When tomorrow didn't come for Mark, I had a choice: I could spend the rest of my life asking "why him and not me?" or I could spend it asking "what am I going to do with this extra time I've been given?" THE LAST SUMMER is about learning to ask the second question.
This story is also a love letter to a specific place and time—to Shippan Point in the early 1980s, to Long Island Sound stretching toward Manhattan's skyline, to the Rock Fort parties lit by bonfire and moonlight, to the VANDU (our converted mail truck), to the Grateful Dead playing from tinny speakers, to the phone chains that coordinated our nights, to the Getty gas station where Foot would cash our checks and dispense wisdom, to the officer who knew all our names and gave us more chances than we deserved.

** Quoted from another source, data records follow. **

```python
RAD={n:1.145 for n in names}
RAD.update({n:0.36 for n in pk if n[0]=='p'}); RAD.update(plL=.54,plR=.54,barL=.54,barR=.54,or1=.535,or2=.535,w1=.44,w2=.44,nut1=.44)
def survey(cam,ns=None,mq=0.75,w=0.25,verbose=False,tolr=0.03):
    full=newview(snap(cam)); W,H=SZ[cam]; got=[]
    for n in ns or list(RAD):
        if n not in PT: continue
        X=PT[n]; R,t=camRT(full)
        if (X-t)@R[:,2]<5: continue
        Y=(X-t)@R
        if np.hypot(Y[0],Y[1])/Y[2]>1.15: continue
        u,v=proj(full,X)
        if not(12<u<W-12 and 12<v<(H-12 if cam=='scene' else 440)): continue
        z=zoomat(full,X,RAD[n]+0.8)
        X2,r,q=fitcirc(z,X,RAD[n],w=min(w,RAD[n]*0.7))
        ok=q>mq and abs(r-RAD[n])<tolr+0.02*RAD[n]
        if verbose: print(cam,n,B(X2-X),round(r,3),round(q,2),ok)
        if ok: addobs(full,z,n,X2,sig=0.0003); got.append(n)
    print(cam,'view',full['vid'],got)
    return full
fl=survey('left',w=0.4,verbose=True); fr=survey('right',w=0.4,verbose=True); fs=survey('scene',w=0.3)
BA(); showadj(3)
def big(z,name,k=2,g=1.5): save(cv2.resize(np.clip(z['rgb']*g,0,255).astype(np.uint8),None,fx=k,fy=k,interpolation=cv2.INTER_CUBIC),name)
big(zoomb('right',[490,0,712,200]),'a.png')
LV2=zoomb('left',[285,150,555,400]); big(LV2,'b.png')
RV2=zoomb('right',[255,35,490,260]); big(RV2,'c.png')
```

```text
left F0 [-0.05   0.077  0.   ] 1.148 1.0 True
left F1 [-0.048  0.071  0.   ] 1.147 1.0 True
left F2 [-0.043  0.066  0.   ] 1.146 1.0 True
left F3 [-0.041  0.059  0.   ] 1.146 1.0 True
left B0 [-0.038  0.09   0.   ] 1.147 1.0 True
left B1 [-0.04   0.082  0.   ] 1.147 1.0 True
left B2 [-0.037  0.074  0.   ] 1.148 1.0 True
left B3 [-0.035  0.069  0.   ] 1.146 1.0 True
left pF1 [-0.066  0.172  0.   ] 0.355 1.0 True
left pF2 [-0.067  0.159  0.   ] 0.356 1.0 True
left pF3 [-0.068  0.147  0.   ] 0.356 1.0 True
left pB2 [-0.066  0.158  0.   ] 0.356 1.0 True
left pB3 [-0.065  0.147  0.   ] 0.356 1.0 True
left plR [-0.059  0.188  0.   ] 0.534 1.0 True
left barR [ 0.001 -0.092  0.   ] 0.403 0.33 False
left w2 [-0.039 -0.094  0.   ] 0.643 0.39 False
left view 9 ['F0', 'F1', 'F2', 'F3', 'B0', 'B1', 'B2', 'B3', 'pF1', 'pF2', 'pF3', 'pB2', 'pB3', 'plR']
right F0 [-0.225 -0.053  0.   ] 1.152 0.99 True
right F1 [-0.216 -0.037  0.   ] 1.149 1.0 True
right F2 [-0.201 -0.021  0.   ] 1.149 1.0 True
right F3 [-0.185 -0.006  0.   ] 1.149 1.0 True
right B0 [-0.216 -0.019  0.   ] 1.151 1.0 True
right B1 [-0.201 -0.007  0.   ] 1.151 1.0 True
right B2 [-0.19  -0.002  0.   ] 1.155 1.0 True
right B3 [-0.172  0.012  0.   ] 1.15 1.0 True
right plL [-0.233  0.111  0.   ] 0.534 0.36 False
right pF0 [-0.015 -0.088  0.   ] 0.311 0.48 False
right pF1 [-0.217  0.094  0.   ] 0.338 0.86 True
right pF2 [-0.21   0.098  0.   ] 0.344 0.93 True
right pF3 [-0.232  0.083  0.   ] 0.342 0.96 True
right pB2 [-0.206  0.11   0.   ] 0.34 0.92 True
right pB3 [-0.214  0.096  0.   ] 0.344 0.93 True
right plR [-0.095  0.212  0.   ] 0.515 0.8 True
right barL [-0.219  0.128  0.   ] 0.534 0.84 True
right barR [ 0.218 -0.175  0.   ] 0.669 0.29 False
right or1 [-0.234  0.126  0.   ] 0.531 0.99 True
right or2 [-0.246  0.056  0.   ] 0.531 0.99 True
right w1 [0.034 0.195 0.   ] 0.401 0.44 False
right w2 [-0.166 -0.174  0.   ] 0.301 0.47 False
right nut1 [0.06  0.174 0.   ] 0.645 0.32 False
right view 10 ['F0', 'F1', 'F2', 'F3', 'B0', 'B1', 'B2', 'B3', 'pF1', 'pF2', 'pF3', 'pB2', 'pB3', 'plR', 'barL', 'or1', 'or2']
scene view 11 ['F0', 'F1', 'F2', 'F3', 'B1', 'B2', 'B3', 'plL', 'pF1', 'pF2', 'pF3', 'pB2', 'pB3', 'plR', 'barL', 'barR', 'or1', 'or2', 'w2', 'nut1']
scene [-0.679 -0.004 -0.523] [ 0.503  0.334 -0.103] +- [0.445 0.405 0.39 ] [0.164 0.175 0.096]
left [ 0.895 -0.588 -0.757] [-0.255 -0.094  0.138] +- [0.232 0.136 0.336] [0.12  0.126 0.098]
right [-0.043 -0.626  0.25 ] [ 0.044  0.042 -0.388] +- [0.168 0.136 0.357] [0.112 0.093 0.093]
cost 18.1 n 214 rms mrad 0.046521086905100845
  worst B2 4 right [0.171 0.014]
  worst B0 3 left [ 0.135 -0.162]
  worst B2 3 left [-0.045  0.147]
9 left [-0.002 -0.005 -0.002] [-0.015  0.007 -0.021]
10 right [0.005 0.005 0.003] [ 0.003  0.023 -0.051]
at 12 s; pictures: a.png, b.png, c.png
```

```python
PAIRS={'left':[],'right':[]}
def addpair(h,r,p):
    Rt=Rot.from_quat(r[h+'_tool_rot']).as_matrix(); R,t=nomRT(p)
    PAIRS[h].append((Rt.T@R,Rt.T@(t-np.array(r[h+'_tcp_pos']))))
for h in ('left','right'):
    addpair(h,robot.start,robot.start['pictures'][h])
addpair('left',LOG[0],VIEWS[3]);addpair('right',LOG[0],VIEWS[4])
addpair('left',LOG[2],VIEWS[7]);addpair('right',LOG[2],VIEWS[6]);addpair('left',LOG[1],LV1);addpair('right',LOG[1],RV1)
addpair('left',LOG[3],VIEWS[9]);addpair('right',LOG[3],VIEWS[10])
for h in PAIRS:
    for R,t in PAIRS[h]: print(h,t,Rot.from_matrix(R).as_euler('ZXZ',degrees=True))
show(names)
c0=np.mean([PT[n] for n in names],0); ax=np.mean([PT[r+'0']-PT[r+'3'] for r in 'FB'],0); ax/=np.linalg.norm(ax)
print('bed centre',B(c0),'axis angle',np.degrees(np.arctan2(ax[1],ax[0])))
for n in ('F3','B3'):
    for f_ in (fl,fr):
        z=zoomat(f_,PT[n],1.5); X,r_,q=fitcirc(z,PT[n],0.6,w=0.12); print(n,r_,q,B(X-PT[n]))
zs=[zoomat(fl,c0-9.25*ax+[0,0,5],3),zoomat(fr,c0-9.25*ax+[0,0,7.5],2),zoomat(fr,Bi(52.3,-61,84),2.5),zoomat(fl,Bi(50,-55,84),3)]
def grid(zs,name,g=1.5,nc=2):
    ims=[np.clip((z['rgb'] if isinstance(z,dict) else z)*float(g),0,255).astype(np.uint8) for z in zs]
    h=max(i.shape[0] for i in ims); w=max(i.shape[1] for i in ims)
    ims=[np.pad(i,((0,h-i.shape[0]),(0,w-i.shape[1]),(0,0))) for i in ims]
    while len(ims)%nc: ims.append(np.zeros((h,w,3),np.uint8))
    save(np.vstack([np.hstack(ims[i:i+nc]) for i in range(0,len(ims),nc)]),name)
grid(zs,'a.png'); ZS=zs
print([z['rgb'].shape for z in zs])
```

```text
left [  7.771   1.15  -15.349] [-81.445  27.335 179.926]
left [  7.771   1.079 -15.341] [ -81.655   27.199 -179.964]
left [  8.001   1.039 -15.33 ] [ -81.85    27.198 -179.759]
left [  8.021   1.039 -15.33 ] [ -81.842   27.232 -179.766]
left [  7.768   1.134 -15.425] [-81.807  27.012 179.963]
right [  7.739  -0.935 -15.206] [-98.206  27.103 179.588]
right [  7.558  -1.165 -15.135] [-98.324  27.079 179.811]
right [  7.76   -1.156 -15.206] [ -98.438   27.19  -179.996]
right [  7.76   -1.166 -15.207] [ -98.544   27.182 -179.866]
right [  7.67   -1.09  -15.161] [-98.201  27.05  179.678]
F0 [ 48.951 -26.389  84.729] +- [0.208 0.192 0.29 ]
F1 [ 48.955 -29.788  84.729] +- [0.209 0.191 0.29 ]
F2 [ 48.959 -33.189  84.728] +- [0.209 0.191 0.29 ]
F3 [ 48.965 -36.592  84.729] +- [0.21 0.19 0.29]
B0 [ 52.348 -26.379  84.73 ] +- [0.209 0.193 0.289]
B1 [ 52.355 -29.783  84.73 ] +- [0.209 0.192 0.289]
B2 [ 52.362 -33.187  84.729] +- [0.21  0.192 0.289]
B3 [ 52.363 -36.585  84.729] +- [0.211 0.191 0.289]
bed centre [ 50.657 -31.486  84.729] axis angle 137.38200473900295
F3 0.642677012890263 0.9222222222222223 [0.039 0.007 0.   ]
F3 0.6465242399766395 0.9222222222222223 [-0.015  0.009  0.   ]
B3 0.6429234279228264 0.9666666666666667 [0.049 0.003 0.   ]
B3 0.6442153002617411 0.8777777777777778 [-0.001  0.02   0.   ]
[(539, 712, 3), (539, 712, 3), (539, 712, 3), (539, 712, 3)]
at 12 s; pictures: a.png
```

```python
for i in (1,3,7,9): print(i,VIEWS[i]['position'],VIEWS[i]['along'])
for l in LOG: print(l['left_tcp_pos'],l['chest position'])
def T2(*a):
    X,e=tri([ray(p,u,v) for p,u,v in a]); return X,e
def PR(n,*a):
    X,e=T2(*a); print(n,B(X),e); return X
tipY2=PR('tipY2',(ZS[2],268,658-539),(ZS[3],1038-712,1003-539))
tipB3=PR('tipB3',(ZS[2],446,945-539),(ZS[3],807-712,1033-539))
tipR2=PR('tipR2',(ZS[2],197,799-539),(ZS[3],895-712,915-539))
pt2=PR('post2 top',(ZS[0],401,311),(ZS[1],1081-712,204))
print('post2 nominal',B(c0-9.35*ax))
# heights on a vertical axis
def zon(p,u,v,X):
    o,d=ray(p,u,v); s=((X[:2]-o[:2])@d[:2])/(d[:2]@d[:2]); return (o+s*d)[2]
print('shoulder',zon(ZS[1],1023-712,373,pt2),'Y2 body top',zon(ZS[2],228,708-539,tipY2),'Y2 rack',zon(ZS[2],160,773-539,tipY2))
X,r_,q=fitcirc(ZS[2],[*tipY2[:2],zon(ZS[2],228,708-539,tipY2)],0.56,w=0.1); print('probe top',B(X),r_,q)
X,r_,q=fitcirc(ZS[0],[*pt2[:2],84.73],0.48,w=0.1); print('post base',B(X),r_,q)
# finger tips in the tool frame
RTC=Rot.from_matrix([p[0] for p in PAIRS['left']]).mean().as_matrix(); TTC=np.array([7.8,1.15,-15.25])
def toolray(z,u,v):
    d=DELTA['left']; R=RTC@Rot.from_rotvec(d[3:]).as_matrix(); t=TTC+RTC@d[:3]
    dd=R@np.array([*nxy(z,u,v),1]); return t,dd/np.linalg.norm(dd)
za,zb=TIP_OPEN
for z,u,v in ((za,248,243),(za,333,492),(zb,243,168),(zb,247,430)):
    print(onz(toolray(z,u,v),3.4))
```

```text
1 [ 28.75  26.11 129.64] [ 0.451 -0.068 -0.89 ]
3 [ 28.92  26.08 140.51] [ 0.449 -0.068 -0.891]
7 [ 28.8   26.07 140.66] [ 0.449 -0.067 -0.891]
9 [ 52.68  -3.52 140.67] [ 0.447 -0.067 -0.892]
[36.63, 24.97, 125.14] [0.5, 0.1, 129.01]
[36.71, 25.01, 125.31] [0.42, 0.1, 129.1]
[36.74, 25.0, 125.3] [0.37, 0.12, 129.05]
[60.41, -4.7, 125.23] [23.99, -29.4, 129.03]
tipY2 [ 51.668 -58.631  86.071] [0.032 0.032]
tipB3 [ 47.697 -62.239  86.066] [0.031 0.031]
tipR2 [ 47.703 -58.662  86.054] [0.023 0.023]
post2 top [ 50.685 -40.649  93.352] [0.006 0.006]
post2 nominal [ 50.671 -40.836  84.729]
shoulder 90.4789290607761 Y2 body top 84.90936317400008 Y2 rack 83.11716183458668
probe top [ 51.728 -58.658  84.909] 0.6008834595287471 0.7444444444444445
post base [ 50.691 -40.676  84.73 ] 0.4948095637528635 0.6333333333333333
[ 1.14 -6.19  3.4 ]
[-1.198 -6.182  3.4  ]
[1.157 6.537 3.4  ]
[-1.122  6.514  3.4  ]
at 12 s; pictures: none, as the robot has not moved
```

That world is gone now. The houses are bigger, the parties more supervised, the stakes somehow both higher and lower. But the emotions are eternal: the first real love, the loss of a friend, the terror and excitement of becoming whoever you're going to be, the moment when you realize your parents won't always be there to catch you, the choice between who you've been and who you could become.
I hope audiences see themselves in Connor's journey, regardless of when or where they grew up. I hope they remember their own last summers—the season when everything changed, when childhood finally ended, when they made the choice to step into the future despite not knowing what it held.
And I hope they understand what it took me decades to learn: that guilt is not the same as grief, that survival is not betrayal, that moving forward doesn't mean forgetting, and that the best way to honor those who died young is to live purposefully, joyfully, and without wasting the time we've been given.
This is Mark's story as much as it's mine. He lived twenty years. I've lived sixty-one. The gift of those extra forty-one years—to sail around the world with my family, to write stories, to build businesses, to love and lose and love again—is something I don't take for granted. Not anymore.
THE LAST SUMMER is me finally saying thank you for that gift, and paying it forward to anyone who needs to hear that it's okay to let go of guilt, to choose life over endless mourning, to grow up without forgetting who you were.
In memory of Mark McAllister, James "Jimmy" Kennedy, and Russell "Rusty" Collins. You're still with us every time we gather, every time we remember, every time we choose to live fully.